Eric Woerth aurait participé à un financement occulte de l’UMP et de la campagne de Nicolas Sarkozy

A l’évidence cette accusation est la plus grave de toutes. Elle ne s’appuie pour l’instant que sur la parole de l’ancienne comptable de Liliane Bettencourt. C’est donc parole contre parole pour l’instant, et il est bien évident que la justice doit faire toute la lumière sur cette affaire, ce à quoi le procureur Courroye s’emploie avec un certain zèle. En attendant, c’est la présomption d’innocence qui doit prévaloir.

Eric Woerth aurait vendu un champ de course au dixième de sa valeur à Chantilly

Cette dernière accusation est réfutée par le Ministre au motif que le locataire du terrain était propriétaire des bâtiments et ne pouvait pas être forcé de partir. Dans ces conditions, la vente est une option qui permettrait d’optimiser les revenus de l’Etat. Ces déclarations devraient être facilement vérifiables par des professionnels du patrimoine de l’Etat et ne paraissent pas absurdes a priori.

Au final, c’est l’accusation de financement occulte de la campagne de Nicolas Sarkozy qui est de loin la plus grave. Si elle était avérée, Eric Woerth devrait démissionner et serait à coup sûr poursuivi par la justice puis condamné. Si tel n’est pas le cas, on ne voit pas très bien ce qu’il y reste de très grave dans « l’affaire Woerth », sauf à penser que, contrairement à ce qu’affirme le rapport de l’IGF, Eric Woerth aurait fait pression sur son administration pour stopper des contrôles fiscaux contre Liliane Bettencourt.

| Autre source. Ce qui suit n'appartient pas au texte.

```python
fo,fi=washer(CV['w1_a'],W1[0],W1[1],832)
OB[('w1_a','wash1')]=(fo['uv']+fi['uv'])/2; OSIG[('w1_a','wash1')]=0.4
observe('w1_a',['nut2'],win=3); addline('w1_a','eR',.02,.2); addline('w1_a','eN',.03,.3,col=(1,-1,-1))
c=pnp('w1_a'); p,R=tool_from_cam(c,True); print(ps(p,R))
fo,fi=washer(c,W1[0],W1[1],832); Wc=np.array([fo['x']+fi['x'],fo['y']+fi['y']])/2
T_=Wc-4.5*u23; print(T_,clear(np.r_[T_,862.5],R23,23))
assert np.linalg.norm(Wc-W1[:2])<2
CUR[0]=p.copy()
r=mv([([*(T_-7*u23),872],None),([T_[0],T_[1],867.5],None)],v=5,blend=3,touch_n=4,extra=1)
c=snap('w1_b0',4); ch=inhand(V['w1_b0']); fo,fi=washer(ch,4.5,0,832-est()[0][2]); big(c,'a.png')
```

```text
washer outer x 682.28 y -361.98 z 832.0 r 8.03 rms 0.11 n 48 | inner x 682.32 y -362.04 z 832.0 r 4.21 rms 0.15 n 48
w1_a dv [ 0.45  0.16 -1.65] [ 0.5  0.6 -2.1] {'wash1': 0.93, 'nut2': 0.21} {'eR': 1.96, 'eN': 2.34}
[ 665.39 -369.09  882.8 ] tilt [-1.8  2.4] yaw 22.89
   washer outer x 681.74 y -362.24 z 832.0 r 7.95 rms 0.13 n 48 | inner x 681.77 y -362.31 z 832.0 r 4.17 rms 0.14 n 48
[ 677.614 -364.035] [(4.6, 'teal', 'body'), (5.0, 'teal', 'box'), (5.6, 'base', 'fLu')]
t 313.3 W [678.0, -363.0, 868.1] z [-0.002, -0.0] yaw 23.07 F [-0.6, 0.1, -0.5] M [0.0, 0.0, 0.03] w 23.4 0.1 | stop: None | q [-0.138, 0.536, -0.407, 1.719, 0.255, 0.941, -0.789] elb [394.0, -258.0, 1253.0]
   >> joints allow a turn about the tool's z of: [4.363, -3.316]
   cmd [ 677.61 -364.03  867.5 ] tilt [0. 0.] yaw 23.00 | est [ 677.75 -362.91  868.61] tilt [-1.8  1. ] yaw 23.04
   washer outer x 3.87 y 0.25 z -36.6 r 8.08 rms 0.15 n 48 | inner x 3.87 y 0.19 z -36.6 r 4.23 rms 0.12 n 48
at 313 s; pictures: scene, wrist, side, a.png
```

2. Les commentaires médiatiques et politiques de l’affaire Woerth

Ce qui frappe dans cette affaire, c’est la force de la tempête médiatique et politique qui s’est abattu sur Eric Woerth, au mépris de toute présomption d’innocence. Certains ont accusé Internet de cette dérive, d’autres le parti pris anti-Sarkozy de certains journalistes, il ne me semble pas que ce soit là le cœur du problème. Ce sont surtout des principes de base qui ne sont pas respectés, je vais donc essayer de mettre dans la peau de chacun des acteurs/commentateurs de cette affaire en explicitant ces principes auxquels j’ai fait allusion.

Dans la peau d’Eric Woerth

Si Eric Woerth est coupable, alors il doit démissionner sur le champ et coopérer tout de suite avec la justice. S’il est innocent, alors il doit être le plus transparent possible dans cette affaire, répondre à toutes les attaques dont il fait l’objet, accepter toutes les interviews afin de réhabiliter son honneur.

Dans la peau de Nicolas Sarkozy

Il n’y a pas lieu aujourd’hui d’exiger la démission d’Eric Woerth. Ce serait une atteinte grave au principe de présomption d’innocence. Ne connaissant certainement pas le fond exact de cette affaire, le Président serait toutefois avisé de ne pas exagérer son soutien à son Ministre afin de ne pas se retrouver en position délicate si des faits nouveaux étaient révélés. Enfin, le Président, comme il l’a dit dans son entretien à France 2, serait bien mal inspiré de s’immiscer dans le travail de la justice, et n’a donc pas à écarter tel procureur ou tel juge d’instruction.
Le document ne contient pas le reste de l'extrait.